NEUQUÉN
En menos de diez minutos, un joven encapuchado y con un brazo enyesado entró a una de las heladerías Grido y, bajo amenazas de arma de fuego, se llevó la recaudación del día. Con el botín en mano, se subió a una bicicleta y huyó del lugar. La extraña secuencia ocurrió el lunes, alrededor de las 23:30, en la heladería ubicada en calle Luis Beltrán al 1500 del barrio La Sirena. En ese momento, los dos empleados estaban atendiendo a una pareja cuando el ladrón irrumpió en el comercio.
“Entró un joven con el rostro tapado portando un arma de fuego y con la particularidad de que tenía un yeso en uno de sus brazos”, explicó el comisario Ernesto Soto, de la Dirección de Delitos.
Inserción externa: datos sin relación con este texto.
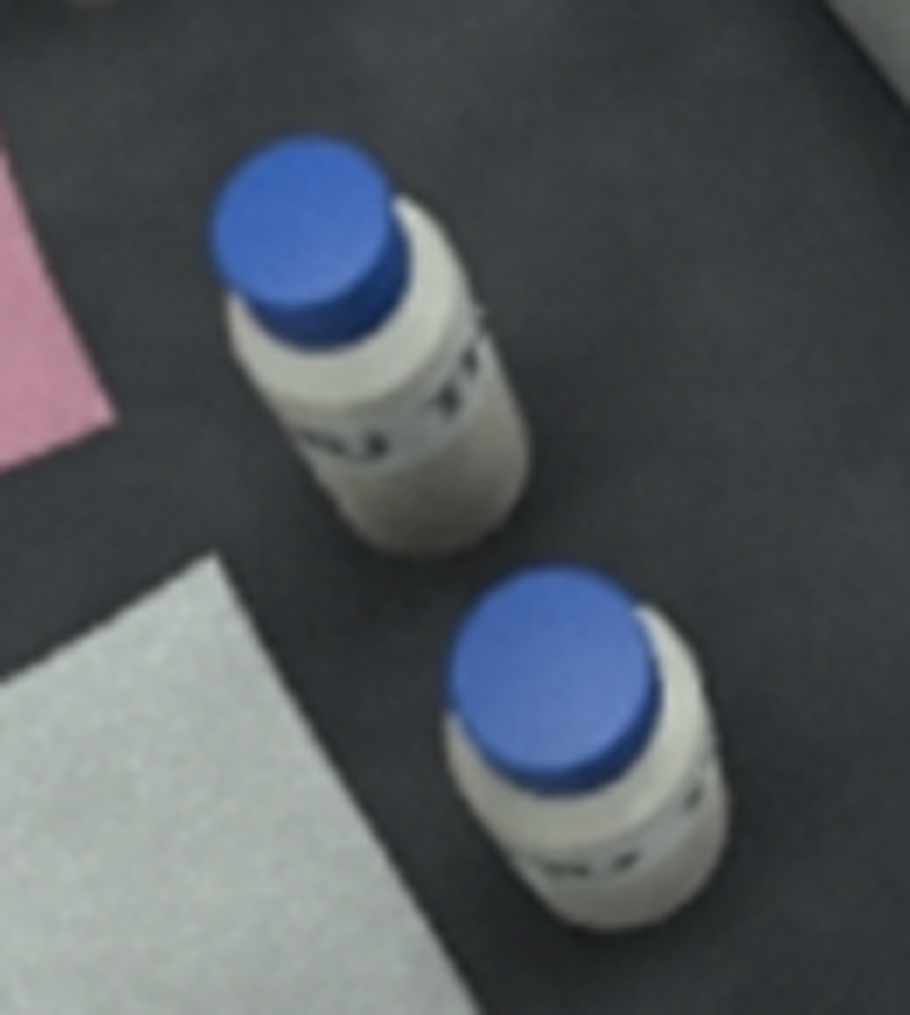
A los gritos y apuntándoles con un arma, el delincuente les exigió el dinero a los empleados. De inmediato, uno de ellos abrió la caja y sacó 4500 pesos que correspondían a la recaudación del día.
El ladrón salió de la heladería, se subió a una bicicleta que había dejado apoyada contra el vidrio antes de entrar y huyó rápidamente. El comisario indicó que el comercio cuenta con cámaras de seguridad, por lo que esperan encontrar algún indicio para dar con el delincuente.